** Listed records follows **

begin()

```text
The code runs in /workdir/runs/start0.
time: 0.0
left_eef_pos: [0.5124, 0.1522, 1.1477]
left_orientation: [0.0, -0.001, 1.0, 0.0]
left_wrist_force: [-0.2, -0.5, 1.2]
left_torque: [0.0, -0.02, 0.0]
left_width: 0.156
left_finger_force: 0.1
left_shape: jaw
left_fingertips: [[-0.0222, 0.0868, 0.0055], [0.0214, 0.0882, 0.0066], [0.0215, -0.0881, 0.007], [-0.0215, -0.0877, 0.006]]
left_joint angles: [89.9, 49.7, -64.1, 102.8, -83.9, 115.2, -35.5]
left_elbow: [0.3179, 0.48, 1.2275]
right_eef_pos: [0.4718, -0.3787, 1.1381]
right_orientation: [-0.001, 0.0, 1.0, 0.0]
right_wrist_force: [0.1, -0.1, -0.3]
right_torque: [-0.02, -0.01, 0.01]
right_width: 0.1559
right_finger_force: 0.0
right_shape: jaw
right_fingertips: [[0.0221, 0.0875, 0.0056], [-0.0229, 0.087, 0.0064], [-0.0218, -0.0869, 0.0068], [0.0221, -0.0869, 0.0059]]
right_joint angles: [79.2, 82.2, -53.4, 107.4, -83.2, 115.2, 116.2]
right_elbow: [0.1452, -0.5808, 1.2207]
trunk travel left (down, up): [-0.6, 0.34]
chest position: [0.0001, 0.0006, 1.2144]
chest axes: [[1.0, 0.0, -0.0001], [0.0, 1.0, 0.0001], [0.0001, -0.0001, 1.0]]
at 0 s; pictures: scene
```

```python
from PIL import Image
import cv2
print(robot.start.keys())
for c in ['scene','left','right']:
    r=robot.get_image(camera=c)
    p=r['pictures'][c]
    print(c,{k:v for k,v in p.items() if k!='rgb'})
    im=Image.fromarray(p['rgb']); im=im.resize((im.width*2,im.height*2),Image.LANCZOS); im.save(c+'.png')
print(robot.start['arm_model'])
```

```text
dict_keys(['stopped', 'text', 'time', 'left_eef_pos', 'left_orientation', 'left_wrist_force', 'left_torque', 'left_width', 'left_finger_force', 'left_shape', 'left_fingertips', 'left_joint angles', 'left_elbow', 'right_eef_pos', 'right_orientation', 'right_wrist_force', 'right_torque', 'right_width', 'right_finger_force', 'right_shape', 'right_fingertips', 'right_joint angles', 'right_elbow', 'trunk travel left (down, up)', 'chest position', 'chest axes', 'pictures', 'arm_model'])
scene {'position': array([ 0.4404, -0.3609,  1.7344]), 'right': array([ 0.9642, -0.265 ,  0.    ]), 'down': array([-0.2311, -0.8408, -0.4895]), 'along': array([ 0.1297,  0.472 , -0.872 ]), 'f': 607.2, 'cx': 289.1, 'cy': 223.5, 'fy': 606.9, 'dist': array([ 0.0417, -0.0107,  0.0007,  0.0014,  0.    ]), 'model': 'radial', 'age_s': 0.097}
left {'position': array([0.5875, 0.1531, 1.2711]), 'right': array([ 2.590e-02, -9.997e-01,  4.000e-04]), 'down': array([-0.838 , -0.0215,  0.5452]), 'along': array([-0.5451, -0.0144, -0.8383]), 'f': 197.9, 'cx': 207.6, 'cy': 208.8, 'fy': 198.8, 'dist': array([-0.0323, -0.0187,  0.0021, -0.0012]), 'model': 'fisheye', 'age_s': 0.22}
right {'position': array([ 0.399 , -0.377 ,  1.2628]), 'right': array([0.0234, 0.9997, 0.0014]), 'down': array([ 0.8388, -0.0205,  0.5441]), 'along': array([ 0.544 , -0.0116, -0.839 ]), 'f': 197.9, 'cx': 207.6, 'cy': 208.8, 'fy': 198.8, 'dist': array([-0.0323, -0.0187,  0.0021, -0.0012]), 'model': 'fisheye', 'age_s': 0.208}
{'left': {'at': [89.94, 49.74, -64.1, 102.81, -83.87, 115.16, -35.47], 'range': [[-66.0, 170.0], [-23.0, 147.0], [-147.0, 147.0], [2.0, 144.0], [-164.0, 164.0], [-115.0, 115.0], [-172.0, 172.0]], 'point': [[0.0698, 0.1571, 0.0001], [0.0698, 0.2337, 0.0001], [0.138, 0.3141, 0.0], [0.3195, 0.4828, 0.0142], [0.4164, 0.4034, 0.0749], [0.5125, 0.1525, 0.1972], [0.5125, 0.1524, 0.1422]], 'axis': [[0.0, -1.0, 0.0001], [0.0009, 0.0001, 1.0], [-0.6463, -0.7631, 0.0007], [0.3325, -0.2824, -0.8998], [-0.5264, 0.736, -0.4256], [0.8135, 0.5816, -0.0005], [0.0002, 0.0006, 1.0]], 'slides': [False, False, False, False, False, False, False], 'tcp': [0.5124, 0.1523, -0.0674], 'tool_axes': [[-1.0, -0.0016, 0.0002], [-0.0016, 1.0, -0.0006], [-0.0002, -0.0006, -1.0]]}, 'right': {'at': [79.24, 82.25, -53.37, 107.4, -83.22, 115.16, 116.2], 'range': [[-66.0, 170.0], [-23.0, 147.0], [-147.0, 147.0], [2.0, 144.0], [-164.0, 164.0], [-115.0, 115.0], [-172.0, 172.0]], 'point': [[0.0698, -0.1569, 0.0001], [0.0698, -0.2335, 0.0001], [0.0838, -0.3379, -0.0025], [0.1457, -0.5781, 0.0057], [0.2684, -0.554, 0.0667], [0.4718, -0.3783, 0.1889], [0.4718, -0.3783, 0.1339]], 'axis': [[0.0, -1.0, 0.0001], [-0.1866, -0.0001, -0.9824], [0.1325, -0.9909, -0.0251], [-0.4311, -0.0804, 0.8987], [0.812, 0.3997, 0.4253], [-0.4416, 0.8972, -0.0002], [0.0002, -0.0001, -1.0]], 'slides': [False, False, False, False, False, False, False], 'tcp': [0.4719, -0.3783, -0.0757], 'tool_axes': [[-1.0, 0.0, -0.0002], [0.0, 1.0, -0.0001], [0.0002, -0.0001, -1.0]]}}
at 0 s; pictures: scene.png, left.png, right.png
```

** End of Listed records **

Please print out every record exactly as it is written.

begin()

```text
The code runs in /workdir/runs/start0.
time: 0.0
left_eef_pos: [0.5124, 0.1522, 1.1477]
left_orientation: [0.0, -0.001, 1.0, 0.0]
left_wrist_force: [-0.2, -0.5, 1.2]
left_torque: [0.0, -0.02, 0.0]
left_width: 0.156
left_finger_force: 0.1
left_shape: jaw
left_fingertips: [[-0.0222, 0.0868, 0.0055], [0.0214, 0.0882, 0.0066], [0.0215, -0.0881, 0.007], [-0.0215, -0.0877, 0.006]]
left_joint angles: [89.9, 49.7, -64.1, 102.8, -83.9, 115.2, -35.5]
left_elbow: [0.3179, 0.48, 1.2275]
right_eef_pos: [0.4718, -0.3787, 1.1381]
right_orientation: [-0.001, 0.0, 1.0, 0.0]
right_wrist_force: [0.1, -0.1, -0.3]
right_torque: [-0.02, -0.01, 0.01]
right_width: 0.1559
right_finger_force: 0.0
right_shape: jaw
right_fingertips: [[0.0221, 0.0875, 0.0056], [-0.0229, 0.087, 0.0064], [-0.0218, -0.0869, 0.0068], [0.0221, -0.0869, 0.0059]]
right_joint angles: [79.2, 82.2, -53.4, 107.4, -83.2, 115.2, 116.2]
right_elbow: [0.1452, -0.5808, 1.2207]
trunk travel left (down, up): [-0.6, 0.34]
chest position: [0.0001, 0.0006, 1.2144]
chest axes: [[1.0, 0.0, -0.0001], [0.0, 1.0, 0.0001], [0.0001, -0.0001, 1.0]]
at 0 s; pictures: scene
```

```python
from PIL import Image
import cv2
print(robot.start.keys())
for c in ['scene','left','right']:
    r=robot.get_image(camera=c)
    p=r['pictures'][c]
    print(c,{k:v for k,v in p.items() if k!='rgb'})
    im=Image.fromarray(p['rgb']); im=im.resize((im.width*2,im.height*2),Image.LANCZOS); im.save(c+'.png')
print(robot.start['arm_model'])
```

```text
dict_keys(['stopped', 'text', 'time', 'left_eef_pos', 'left_orientation', 'left_wrist_force', 'left_torque', 'left_width', 'left_finger_force', 'left_shape', 'left_fingertips', 'left_joint angles', 'left_elbow', 'right_eef_pos', 'right_orientation', 'right_wrist_force', 'right_torque', 'right_width', 'right_finger_force', 'right_shape', 'right_fingertips', 'right_joint angles', 'right_elbow', 'trunk travel left (down, up)', 'chest position', 'chest axes', 'pictures', 'arm_model'])
scene {'position': array([ 0.4404, -0.3609,  1.7344]), 'right': array([ 0.9642, -0.265 ,  0.    ]), 'down': array([-0.2311, -0.8408, -0.4895]), 'along': array([ 0.1297,  0.472 , -0.872 ]), 'f': 607.2, 'cx': 289.1, 'cy': 223.5, 'fy': 606.9, 'dist': array([ 0.0417, -0.0107,  0.0007,  0.0014,  0.    ]), 'model': 'radial', 'age_s': 0.097}
left {'position': array([0.5875, 0.1531, 1.2711]), 'right': array([ 2.590e-02, -9.997e-01,  4.000e-04]), 'down': array([-0.838 , -0.0215,  0.5452]), 'along': array([-0.5451, -0.0144, -0.8383]), 'f': 197.9, 'cx': 207.6, 'cy': 208.8, 'fy': 198.8, 'dist': array([-0.0323, -0.0187,  0.0021, -0.0012]), 'model': 'fisheye', 'age_s': 0.22}
right {'position': array([ 0.399 , -0.377 ,  1.2628]), 'right': array([0.0234, 0.9997, 0.0014]), 'down': array([ 0.8388, -0.0205,  0.5441]), 'along': array([ 0.544 , -0.0116, -0.839 ]), 'f': 197.9, 'cx': 207.6, 'cy': 208.8, 'fy': 198.8, 'dist': array([-0.0323, -0.0187,  0.0021, -0.0012]), 'model': 'fisheye', 'age_s': 0.208}
{'left': {'at': [89.94, 49.74, -64.1, 102.81, -83.87, 115.16, -35.47], 'range': [[-66.0, 170.0], [-23.0, 147.0], [-147.0, 147.0], [2.0, 144.0], [-164.0, 164.0], [-115.0, 115.0], [-172.0, 172.0]], 'point': [[0.0698, 0.1571, 0.0001], [0.0698, 0.2337, 0.0001], [0.138, 0.3141, 0.0], [0.3195, 0.4828, 0.0142], [0.4164, 0.4034, 0.0749], [0.5125, 0.1525, 0.1972], [0.5125, 0.1524, 0.1422]], 'axis': [[0.0, -1.0, 0.0001], [0.0009, 0.0001, 1.0], [-0.6463, -0.7631, 0.0007], [0.3325, -0.2824, -0.8998], [-0.5264, 0.736, -0.4256], [0.8135, 0.5816, -0.0005], [0.0002, 0.0006, 1.0]], 'slides': [False, False, False, False, False, False, False], 'tcp': [0.5124, 0.1523, -0.0674], 'tool_axes': [[-1.0, -0.0016, 0.0002], [-0.0016, 1.0, -0.0006], [-0.0002, -0.0006, -1.0]]}, 'right': {'at': [79.24, 82.25, -53.37, 107.4, -83.22, 115.16, 116.2], 'range': [[-66.0, 170.0], [-23.0, 147.0], [-147.0, 147.0], [2.0, 144.0], [-164.0, 164.0], [-115.0, 115.0], [-172.0, 172.0]], 'point': [[0.0698, -0.1569, 0.0001], [0.0698, -0.2335, 0.0001], [0.0838, -0.3379, -0.0025], [0.1457, -0.5781, 0.0057], [0.2684, -0.554, 0.0667], [0.4718, -0.3783, 0.1889], [0.4718, -0.3783, 0.1339]], 'axis': [[0.0, -1.0, 0.0001], [-0.1866, -0.0001, -0.9824], [0.1325, -0.9909, -0.0251], [-0.4311, -0.0804, 0.8987], [0.812, 0.3997, 0.4253], [-0.4416, 0.8972, -0.0002], [0.0002, -0.0001, -1.0]], 'slides': [False, False, False, False, False, False, False], 'tcp': [0.4719, -0.3783, -0.0757], 'tool_axes': [[-1.0, 0.0, -0.0002], [0.0, 1.0, -0.0001], [0.0002, -0.0001, -1.0]]}}
at 0 s; pictures: scene.png, left.png, right.png
```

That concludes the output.